Ravichandran, Rensselaer Polytechnic Institute
- Gautam Ray,
University of Minnesota
-
Mani Subramani, University of Minnesota
- Huseyin
Tanriverdi, University of Texas at Austin
TOPICS
------
Two broad
illustrative sets of research problems that the special
issue is particularly interested inbut not limited
toinclude the following.
a. IT-enabled
governance of innovative organizational forms and
arrangements:
- Realization
and governance of massively-distributed IT-enabled
organizational form
-
Platform-centric ecosystems (such as iOS, Android, Linux)

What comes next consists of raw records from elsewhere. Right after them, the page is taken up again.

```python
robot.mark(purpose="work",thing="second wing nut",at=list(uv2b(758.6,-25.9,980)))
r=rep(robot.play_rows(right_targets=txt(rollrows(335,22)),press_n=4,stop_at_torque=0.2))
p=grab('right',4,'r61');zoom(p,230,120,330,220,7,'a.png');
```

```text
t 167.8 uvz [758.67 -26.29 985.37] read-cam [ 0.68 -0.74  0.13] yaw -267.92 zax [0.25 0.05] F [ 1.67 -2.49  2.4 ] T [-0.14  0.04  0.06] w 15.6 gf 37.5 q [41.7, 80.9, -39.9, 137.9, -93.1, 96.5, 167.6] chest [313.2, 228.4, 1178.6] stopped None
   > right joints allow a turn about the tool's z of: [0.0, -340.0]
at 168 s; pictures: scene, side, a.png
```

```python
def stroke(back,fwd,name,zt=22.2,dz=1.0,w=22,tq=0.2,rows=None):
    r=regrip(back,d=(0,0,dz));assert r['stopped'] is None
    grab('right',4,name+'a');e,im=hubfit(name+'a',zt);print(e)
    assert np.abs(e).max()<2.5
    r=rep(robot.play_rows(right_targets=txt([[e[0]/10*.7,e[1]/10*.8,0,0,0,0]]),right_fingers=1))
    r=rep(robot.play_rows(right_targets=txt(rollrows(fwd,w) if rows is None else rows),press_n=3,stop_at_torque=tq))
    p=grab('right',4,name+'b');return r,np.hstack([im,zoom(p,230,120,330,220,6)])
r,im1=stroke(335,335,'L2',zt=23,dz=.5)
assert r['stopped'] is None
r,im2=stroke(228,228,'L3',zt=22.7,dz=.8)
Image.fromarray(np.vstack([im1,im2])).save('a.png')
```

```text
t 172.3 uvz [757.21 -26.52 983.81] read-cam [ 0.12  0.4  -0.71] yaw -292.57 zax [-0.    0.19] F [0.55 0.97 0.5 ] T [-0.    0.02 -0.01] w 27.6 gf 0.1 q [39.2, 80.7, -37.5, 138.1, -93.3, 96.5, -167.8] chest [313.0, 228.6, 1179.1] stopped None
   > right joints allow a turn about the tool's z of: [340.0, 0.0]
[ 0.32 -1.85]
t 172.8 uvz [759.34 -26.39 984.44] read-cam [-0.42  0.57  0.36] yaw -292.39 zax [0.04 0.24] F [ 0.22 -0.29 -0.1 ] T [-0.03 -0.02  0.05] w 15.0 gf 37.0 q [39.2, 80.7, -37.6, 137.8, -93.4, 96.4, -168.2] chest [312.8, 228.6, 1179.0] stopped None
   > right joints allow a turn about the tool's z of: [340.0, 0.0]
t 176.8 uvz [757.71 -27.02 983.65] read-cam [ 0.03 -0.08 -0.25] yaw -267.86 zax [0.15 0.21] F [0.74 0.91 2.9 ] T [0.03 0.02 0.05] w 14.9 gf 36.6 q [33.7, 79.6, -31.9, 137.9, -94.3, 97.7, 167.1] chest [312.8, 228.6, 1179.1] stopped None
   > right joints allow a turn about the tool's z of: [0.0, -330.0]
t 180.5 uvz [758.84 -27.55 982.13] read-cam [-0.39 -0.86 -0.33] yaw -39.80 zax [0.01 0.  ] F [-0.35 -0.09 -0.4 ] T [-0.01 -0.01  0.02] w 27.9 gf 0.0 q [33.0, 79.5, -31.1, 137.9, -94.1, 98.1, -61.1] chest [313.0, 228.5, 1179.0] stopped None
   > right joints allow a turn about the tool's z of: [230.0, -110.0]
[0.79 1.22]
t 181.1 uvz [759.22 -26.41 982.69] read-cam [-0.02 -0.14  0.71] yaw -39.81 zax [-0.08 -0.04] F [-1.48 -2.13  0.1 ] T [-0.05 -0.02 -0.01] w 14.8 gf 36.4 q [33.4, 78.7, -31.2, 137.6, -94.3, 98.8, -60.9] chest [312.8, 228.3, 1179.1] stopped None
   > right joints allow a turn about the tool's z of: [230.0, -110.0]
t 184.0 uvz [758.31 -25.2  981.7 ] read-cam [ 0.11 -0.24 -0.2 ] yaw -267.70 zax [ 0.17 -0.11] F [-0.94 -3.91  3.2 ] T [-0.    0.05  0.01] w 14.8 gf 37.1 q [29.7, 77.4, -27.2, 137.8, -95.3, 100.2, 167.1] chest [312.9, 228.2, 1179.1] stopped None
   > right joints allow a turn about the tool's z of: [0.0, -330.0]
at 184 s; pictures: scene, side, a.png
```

where software cores enable coordination and integration
of the autonomous work of thousands of volunteer
collaborators
- IT-enabled
repartitioning of decision rights, especially as the
strategic assumption of information scarcity gets replaced
by information abundance (e.g., via sense making based on
massive amounts of real-time data using business analytics)
- Configurations
of control mechanisms in such massively-distributed
organizational arrangements such as global expertise
networks, mass-collaboration networks, and product
co-creation communities
- Dynamics of
control evolution, particularly where control is observed in
the absence of conventional principal-agent relationships
- Evolutionary
dynamics, survival, and mortality of such organizational
arrangements
- The role of IT
architecture as a coordination device, especially in
massively-distributed organizational arrangements where
conventional coordination devices such as hierarchical
authority do not readily scale.
b. Governance of
information technology activities and artifacts:
- Co-evolution
of organizational governance and IT governance
- Nuanced
conceptualizations of IT governance as partitioning of
different classes of decision rights among multiple
stakeholders within and across conventional firm boundaries
- The dynamics
of IT governance evolution, particularly its temporal
oscillation between extremes of centralization and
decentralization
- Consequences
of misfits between IT governance arrangements and
environmental dynamics
- The role of IT
governance in creating ambidextrous, resilient, or
self-organizing organizations
- The interplay
between IT governance and national borders
- Alignment of
IT governance and IT architecture at the firm, interfirm, or
network level
- The interplay
of modularity in IT architecture, organizational
configurations, and processes
- Plural forms
of IT governance that simultaneously exploit the advantages
of vertical integration and outsourcing.
SUBMISSION
GUIDELINES:
Submitted papers
must make a significant and novel contribution to theory,
complemented by the appropriate evidence. All research
methodologies are welcomed. Strong preference will be given
to papers that contribute distinctive, non-trivial
IS-centric insights to theoretical perspectives in IS or the
reference disciplines, rather than to applications of
existing theories to an IS context. Some potentially
promising theoretical perspectives where an IS lens might
contribute distinctive, original insights include
Transaction Cost Economics, Evolutionary Selection, Real
Options, Modular Systems Theory, and Agency Theory.